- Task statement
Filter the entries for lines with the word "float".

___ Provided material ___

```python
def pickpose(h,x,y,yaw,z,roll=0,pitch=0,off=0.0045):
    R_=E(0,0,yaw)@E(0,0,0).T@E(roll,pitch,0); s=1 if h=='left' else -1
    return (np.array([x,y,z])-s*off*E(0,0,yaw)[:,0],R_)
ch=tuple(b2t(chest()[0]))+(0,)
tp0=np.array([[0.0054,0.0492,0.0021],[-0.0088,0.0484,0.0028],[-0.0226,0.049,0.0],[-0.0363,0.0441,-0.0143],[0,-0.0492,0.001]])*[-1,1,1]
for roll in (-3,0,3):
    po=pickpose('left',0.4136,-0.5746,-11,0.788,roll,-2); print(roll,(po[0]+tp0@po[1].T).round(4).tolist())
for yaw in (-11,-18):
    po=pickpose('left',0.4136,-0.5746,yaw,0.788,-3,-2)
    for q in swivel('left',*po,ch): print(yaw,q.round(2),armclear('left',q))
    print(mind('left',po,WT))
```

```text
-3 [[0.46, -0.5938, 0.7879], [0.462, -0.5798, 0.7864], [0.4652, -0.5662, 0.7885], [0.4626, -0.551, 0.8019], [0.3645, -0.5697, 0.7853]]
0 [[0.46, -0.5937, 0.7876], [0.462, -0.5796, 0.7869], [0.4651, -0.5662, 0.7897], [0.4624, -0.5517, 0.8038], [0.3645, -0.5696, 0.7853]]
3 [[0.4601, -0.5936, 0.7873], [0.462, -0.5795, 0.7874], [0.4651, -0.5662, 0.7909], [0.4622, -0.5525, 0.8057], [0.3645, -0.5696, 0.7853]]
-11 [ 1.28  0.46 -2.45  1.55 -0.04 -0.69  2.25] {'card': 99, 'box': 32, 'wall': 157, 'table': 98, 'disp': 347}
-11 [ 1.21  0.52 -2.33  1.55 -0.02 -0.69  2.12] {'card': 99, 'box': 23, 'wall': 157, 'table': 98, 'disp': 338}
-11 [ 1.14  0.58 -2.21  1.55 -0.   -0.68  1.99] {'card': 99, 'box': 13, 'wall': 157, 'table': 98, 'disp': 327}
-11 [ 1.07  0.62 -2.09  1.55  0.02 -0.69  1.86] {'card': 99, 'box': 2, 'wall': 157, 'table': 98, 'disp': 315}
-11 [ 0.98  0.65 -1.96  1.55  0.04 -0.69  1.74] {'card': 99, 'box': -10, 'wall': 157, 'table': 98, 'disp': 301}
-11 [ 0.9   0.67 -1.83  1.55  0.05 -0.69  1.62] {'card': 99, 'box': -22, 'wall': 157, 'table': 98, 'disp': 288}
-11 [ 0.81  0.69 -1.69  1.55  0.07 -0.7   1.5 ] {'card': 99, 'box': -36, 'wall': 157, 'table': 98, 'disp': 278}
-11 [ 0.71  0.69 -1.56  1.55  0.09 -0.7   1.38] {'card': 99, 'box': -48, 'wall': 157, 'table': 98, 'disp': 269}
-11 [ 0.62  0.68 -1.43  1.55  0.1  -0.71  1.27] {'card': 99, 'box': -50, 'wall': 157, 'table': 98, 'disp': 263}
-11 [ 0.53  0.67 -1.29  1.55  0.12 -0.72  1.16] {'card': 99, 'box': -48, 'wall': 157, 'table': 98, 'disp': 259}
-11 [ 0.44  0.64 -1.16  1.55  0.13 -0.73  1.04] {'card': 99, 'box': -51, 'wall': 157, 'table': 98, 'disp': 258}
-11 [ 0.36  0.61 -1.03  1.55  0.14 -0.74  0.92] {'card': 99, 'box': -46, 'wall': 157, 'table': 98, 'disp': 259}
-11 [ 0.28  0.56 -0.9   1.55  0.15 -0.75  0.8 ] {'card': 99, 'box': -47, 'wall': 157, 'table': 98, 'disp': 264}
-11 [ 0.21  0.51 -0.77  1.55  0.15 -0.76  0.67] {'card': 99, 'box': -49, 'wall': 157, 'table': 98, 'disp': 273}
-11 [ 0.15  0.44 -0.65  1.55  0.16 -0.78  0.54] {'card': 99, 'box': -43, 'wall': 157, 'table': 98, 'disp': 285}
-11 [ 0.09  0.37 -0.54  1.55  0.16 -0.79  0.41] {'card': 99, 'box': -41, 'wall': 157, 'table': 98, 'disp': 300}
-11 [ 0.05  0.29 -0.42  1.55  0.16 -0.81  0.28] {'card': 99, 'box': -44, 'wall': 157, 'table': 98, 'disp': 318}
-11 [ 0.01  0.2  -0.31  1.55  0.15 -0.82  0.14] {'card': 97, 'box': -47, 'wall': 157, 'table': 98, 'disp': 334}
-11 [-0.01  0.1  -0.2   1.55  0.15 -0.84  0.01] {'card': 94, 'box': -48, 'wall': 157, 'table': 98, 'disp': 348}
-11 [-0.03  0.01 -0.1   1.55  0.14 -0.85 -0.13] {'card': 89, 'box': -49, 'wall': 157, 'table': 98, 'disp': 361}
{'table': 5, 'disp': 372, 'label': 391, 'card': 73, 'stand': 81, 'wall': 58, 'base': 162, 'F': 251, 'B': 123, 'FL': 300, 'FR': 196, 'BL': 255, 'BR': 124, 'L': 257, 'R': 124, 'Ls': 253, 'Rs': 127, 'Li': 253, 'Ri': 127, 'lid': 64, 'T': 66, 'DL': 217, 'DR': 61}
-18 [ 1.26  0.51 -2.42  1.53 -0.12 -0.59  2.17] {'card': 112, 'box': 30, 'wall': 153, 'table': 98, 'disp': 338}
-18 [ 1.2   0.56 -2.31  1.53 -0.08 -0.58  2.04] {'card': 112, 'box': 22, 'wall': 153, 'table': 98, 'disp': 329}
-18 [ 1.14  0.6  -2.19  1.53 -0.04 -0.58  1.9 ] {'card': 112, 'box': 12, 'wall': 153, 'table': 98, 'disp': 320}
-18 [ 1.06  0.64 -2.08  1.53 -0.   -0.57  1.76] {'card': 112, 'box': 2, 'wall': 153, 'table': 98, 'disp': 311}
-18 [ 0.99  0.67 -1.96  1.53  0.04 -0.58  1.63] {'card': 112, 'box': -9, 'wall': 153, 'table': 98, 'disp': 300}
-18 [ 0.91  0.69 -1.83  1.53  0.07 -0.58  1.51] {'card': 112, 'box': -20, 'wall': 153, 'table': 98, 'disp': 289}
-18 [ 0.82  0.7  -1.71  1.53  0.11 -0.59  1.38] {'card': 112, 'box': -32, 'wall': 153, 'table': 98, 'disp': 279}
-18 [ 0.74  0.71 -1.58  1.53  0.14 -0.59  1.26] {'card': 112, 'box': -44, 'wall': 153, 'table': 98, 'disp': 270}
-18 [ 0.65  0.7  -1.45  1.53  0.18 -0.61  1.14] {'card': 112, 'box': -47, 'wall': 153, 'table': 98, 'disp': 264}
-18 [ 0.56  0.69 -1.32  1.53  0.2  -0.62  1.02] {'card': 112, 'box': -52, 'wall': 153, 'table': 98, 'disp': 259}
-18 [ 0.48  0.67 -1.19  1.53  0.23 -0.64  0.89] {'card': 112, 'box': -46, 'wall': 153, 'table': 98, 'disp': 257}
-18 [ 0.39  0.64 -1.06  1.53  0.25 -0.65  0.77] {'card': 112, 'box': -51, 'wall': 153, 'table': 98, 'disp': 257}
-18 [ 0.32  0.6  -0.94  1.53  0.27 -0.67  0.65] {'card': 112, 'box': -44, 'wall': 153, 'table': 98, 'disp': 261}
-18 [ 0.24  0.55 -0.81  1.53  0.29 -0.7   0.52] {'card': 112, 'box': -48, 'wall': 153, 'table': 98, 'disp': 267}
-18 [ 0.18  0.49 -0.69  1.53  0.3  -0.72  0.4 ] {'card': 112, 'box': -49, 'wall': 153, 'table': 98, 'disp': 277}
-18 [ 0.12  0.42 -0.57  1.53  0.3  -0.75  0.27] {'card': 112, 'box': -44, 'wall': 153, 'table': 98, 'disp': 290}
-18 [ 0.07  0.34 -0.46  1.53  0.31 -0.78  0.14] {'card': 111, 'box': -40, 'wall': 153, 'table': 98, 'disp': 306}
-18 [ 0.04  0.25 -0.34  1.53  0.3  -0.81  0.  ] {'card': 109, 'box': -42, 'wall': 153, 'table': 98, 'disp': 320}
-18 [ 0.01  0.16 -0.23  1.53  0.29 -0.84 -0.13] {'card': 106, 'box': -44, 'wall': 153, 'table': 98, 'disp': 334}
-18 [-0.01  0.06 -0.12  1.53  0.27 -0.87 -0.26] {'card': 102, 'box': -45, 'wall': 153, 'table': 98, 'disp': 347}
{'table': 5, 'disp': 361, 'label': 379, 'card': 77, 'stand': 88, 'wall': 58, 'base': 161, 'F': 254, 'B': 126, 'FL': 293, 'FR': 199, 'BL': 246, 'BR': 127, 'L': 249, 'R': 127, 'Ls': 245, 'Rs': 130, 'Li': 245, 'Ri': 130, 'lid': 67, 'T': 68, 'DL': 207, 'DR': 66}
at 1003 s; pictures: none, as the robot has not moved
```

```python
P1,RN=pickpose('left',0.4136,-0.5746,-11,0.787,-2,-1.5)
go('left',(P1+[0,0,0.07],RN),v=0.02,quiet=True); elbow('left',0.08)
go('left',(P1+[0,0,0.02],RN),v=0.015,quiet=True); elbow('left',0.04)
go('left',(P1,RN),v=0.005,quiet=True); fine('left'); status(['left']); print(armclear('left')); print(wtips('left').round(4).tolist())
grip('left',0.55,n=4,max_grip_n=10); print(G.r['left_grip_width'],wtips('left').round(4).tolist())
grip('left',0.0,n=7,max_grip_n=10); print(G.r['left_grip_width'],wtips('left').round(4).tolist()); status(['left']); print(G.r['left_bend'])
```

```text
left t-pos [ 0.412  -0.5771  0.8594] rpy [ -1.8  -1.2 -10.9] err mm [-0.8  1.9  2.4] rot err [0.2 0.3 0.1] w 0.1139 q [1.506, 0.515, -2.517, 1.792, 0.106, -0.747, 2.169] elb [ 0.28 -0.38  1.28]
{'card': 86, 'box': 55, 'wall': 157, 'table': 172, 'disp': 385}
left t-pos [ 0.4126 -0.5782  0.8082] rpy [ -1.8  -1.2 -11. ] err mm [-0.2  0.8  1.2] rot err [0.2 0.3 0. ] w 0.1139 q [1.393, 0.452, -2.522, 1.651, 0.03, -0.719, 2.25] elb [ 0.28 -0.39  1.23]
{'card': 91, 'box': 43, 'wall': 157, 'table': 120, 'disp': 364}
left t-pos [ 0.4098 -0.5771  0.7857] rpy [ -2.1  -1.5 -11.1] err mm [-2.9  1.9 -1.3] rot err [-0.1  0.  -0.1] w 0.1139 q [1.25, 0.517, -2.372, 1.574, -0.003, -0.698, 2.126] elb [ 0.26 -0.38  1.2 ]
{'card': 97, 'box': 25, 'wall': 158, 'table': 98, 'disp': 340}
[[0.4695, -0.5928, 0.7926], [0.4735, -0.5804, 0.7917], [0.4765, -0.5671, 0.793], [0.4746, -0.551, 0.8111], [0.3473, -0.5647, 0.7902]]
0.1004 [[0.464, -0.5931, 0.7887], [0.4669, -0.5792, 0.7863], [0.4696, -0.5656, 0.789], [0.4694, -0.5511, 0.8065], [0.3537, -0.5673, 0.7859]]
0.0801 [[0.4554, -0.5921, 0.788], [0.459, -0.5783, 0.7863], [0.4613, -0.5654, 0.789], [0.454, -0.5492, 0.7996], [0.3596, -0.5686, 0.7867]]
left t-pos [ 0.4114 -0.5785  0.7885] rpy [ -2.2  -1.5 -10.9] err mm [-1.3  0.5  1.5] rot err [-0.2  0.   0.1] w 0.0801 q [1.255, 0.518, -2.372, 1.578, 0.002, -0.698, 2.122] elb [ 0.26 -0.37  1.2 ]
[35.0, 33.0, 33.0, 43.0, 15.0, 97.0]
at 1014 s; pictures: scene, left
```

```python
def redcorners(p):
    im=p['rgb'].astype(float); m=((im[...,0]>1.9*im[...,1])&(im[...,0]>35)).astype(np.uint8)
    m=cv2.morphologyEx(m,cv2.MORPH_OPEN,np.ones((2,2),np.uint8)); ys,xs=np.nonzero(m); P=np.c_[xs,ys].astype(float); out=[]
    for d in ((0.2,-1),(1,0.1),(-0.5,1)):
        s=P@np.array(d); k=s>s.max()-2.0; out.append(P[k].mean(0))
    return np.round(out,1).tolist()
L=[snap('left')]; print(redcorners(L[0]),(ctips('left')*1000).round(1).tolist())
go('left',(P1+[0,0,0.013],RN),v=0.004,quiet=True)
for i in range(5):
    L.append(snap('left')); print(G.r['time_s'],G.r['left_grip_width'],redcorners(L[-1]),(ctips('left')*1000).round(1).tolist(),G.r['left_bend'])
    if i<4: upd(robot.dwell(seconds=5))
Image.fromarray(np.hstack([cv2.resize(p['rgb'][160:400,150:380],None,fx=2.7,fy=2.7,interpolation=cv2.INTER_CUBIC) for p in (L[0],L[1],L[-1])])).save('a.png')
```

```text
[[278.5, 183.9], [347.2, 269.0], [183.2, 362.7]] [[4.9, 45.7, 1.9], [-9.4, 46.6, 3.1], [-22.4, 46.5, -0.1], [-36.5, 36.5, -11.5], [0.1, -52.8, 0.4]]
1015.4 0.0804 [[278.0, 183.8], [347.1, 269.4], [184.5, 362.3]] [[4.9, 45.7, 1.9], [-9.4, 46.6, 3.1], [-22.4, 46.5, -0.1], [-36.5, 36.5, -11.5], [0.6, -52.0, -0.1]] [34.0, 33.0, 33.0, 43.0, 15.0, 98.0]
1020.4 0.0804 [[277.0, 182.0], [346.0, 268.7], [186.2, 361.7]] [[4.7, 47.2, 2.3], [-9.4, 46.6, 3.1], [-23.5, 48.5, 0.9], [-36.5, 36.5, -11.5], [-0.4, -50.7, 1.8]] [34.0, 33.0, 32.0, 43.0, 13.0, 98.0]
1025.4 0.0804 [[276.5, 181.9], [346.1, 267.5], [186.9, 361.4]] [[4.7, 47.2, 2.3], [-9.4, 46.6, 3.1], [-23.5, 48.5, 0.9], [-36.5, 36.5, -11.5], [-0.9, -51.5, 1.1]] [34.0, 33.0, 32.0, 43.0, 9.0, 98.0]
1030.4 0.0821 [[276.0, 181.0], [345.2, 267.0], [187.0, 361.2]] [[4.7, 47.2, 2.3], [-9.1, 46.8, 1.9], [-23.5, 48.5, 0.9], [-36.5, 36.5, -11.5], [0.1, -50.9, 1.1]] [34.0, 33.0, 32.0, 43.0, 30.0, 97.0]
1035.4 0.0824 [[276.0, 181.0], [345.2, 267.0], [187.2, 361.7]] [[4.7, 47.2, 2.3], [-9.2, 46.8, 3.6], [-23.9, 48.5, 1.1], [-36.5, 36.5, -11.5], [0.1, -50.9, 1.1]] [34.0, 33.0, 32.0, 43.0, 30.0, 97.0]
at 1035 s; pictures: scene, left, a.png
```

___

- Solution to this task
    im=p['rgb'].astype(float); m=((im[...,0]>1.9*im[...,1])&(im[...,0]>35)).astype(np.uint8)
    m=cv2.morphologyEx(m,cv2.MORPH_OPEN,np.ones((2,2),np.uint8)); ys,xs=np.nonzero(m); P=np.c_[xs,ys].astype(float); out=[]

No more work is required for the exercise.